No, I said. Art is invaluable, everyone knows that, I said.

In that moment I couldn’t quite express to them what I was trying to ask, but I think I can now. The public of poetry isn’t necessary persay. People could write poetry, keep it for themselves, and be fulfilled by it. That’s what I do. If they’re really talented, like Billy Collins, they could publish it in a book and create a public around said talent. But what was the purpose of me standing in front of an auditorium of strangers (all of whom were a public gathered around the famous poet) to read my poetry?

The night started off with determining the order of speakers. The organizers and founders of The Thunderhead Writers Collective introduced themselves and thanked us “deeply” for participating in this event. Their names are Molly and Kelsey. We sat back in the auditorium, and then we spoke. The audience clapped after everyone, and at the end Molly and Kelsey went onstage to thank the audience and the speakers again. Afterwards, the audience told the directors of the Thunderhead Writer’s Collective that they would have liked to hear more and thanked them for organizing the opening. This public is a very appreciative one.

The topics of poems and their speakers ranged in length, formality, age, and content. There were a few high schoolers who wrote about feeling like they don’t fit in. There was a man who wrote an elegy for his father. One shopkeeper wrote a humorous piece about a particularly unpleasant customer. One woman wrote about the evolution of herself, all the aspects of her being. There was a poem about the last moments of life in which the author’s mother reflected on the beautiful horses she saw outside her room. Mine was about growing up, I guess. I was trying to make sense of this nagging feeling that my personality becomes less changeable the older I get. I was trying to come to terms with that.

Rhetoric in Civil Life defines civic engagement as “engagement (that) occurs when human communication generates new areas for discussion, when people are willing to accept the risk of being wrong (and accept correction of their views), when people affirm a commitment to engage one another in discourse, and when creative forms of communication create social connections among individuals” (14). Rereading that first chapter helped to frame the public of poetry, from the speaker’s perspective, at least. All the poems were using language to ascribe meaning to things in our world. In the case of my poem, I used symbolic language. By bearing our personal feelings, we were forming connections to individuals who could empathize. Very likely, many individuals in the audience had experienced the pangs of not fitting in as a teenager, the loss of a loved one, or the process of growing up. These aren’t necessarily new areas for discussion, but they become so much more urgent and immediate when a speaker is onstage. I try to avoid thinking of my teenage years, but those girls onstage brought me back to that moment of my life and helped me appreciate how far I’ve come and how far they will come. We stood onstage and presented the “webs of significance” we ourselves “have spun” (19) in our lives.

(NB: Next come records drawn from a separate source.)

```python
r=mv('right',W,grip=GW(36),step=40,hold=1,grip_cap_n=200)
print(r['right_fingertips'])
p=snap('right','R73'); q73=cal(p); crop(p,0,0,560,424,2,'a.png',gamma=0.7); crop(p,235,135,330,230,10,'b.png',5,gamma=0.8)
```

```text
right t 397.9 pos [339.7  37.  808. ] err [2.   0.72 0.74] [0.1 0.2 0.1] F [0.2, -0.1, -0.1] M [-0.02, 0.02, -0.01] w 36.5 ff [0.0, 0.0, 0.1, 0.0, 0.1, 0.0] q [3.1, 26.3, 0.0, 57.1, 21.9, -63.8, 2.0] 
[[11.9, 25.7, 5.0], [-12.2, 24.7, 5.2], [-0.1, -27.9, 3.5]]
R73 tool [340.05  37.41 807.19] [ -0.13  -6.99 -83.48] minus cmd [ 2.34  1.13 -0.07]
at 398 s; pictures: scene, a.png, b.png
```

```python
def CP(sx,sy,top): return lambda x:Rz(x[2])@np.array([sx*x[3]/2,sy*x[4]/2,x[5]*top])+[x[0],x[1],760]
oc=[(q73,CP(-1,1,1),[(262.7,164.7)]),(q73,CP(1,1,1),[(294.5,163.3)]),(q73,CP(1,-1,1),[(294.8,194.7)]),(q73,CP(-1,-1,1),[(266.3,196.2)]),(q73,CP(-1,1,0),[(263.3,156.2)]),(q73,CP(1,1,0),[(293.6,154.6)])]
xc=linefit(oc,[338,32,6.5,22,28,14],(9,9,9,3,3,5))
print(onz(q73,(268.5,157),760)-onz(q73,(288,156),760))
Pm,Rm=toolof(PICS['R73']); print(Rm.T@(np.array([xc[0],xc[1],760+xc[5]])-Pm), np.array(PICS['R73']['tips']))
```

I don’t think the concepts of narrative surrounding a public quite fit in with poetry. They need to be engaging. Well, I guess they don’t need to be but it’s certainly more fun to watch someone who is excited and engaged. Poet laureates, such as Billy Collins, help create public memory with their poems about public events. This event showcased poems about personal memory, which were interesting in themselves because my narrative isn’t the same as everyone else’s. Poetry can be vivacious, but it doesn’t always have a plot or character development or shape public memory. So why do people engage in poetry?

Billy Collins had an interesting answer in the Q & A session after his poems. He said that poetry spurns poetry. The more a person reads poetry, the more they want to contribute to the public. He said that different poets communicate with each other across time and space, paying homage to each other, addressing opinions, and (in Collins case) dissing each other. Within the sphere of poets, there is a definite public. Within the sphere of people watching/reading the poets, the only issue I can see that unites them is a love for the genre, or a love for a particular poet.

After seeing Billy Collins, I understood why a packed auditorium would spend money to come see him. A public can be formed around entertainment and admiration. Billy Collins fit the bill. He was outrageously witty. With one turn of a phrase, he turned a beautiful piece into something humorous and the audience burst out laughing in accord. My boss told me she has a crush on him.

When the other openers read their poems, the auditorium was two thirds empty. Most of the people in the audience were there because someone they knew or loved was going to share their poem. Billy Collins was there, which was pretty neat.

In this case, I don’t think the public was formed around poetry. I think it was formed around people, specifically those who were presenting, and especially Billy Collins himself.